И решительно отстранив Гребешка, Ксюша зашагала к дому. Миша задержался, переваривая сказанное, затем сорвался с места и догнал. Остановил, взял за плечи и, отчего-то волнуясь, сказал:
— Прости, пожалуйста. Я обижать не хотел, правда.
— Ладно, завяжем, сама виновата. Не так все надо, не так как-то. Только я просто не знаю, как надо. В смысле, не как на работе, а как для души. Элька
— та умеет. Она ловкая. А я нет.
— Может, еще научишься? — усмехнулся Гребешок, взял Ксюшу за руку, положил ее небольшую ладошку на свою, распухшую и забинтованную, и поднес к губам. — Шоколадка ты моя…
— Ох, зря ты это сделал! — пробормотала Ксюша, тяжко задышав, и неожиданно прильнула к Гребешку.
— Сердечко у тебя тюкает, — заметил тот. — Быстро-быстро.
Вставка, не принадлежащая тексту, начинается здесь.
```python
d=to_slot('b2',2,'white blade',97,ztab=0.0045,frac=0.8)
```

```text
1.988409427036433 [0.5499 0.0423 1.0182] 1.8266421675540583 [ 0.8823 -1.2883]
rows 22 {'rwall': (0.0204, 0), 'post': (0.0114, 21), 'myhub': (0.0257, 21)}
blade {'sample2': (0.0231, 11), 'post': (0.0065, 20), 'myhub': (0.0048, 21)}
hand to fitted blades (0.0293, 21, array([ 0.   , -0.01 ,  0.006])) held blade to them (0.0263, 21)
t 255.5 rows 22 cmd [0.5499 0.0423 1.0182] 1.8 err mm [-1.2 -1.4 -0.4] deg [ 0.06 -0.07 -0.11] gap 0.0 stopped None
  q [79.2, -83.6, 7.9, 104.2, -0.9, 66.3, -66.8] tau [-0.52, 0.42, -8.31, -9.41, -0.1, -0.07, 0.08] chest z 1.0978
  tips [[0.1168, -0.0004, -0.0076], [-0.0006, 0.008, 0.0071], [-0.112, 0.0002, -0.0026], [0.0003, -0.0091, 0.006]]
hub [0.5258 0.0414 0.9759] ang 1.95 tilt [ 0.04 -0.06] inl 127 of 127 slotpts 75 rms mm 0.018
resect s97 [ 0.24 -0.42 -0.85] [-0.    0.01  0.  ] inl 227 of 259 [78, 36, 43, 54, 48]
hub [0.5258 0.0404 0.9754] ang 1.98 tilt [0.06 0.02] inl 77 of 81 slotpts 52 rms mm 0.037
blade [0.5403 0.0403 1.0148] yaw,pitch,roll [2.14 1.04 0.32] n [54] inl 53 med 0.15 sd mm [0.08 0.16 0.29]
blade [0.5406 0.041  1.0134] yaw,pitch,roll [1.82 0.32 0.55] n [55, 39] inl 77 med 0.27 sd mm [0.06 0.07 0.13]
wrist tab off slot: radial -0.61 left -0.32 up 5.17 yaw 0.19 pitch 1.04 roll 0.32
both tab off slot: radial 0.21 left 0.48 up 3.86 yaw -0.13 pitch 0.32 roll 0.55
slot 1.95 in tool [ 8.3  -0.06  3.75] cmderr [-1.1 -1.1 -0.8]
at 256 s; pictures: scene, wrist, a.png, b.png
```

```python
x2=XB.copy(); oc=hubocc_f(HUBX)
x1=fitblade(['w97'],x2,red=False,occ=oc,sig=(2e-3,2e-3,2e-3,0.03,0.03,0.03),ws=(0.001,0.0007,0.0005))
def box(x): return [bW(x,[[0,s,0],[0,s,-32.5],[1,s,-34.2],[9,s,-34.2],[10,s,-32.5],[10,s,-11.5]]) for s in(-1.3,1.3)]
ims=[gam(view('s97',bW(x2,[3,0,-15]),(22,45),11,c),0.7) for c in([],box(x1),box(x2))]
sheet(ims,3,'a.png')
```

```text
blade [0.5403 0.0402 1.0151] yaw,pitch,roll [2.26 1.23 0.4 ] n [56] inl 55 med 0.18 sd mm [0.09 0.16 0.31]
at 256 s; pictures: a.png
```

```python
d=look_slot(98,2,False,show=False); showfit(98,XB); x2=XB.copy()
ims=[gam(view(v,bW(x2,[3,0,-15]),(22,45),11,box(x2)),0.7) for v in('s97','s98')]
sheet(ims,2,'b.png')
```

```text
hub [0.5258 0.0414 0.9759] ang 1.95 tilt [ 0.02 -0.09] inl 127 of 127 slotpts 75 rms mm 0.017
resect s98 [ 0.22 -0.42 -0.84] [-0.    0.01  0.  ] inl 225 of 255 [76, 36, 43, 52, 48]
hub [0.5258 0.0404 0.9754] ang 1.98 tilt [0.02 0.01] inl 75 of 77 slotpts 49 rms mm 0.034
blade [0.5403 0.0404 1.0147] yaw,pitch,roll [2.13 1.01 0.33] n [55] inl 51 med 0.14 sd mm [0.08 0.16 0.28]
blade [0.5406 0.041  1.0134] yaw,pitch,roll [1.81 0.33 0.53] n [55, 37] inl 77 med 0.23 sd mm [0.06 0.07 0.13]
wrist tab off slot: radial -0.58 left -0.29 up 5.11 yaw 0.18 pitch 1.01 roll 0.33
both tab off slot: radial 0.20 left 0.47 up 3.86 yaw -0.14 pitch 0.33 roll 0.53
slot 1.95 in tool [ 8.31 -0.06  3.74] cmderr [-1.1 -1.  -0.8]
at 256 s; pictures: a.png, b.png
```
И осторожно прижался губами к влажному пухлому рту Ксюши.
— Ой, дура-ак… — прошептала Ксюша. — Я ведь могу поверить, будто ты влюбился. А назавтра увидишь при свете — исплюешься…
— Нет, — мотнул головой Гребешок, которому показалось, что зря он начал расписываться в усталости. И, обняв покрепче гибкую и трепетную Ксюшу, опять припал к губам. Теперь намного сильнее и жаднее. Ласково провел руками по ее плечам, спине, талии…
— Нет, — сама себе запретила Ксюша и нехотя, но все же отпихнула Гребешка, — не надо… Играешь ты со мной, а я могу всерьез принять. Понимаю, что врешь, а очень хочу обмануться. Пусти!
Она опять вырвалась — Гребешок, правда, не больно и удерживал — и побежала к своему дому. Хлопнула калитка, но топота по деревянному настилу Михаил не услышал. Остановилась.
Гребешок подошел к калитке, Ксюша обернулась, белки на темном лице сверкнули при лунном свете. Тяжело дышала, сдавленно, видно, внутри что-то бурлило и кипело.
— Не входи, а? — пролепетала она. — Пожалей… Дурею я.
— Я тоже, — сознался Гребешок. — Наверно, раз в году и сдуреть полезно.
— Сам же завтра будешь психовать. Прыщ увидишь, подумаешь, будто СПИД поймал.
— СПИД не дым, глаза не выест. — Беспечно произнеся эту фразу. Гребешок вошел в калитку, и Ксюша порывисто обхватила его.
— Ну, ты сам выпросил… Не жалей потом!
— Не пожалею…
Ксюша молча потянула его за собой, в дом…
Агафон с Элькой подходили к деревне со стороны дороги. Затяжную паузу в
разговоре, которая началась после того, как они повернули обратно, нарушил Агафон:
— Надо все-таки подумать, как выкручиваться. Я ведь не шутил насчет того, что сюда придут.
— Давай будем как-нибудь порознь думать. У тебя своя голова, у меня — своя.
— Между прочим, среди тех, кто придет, могут быть и друзья Ростика. Они, знаешь ли, такие шутки плохо понимают.
— Пусть приходят, если не лень. Мне все по фигу.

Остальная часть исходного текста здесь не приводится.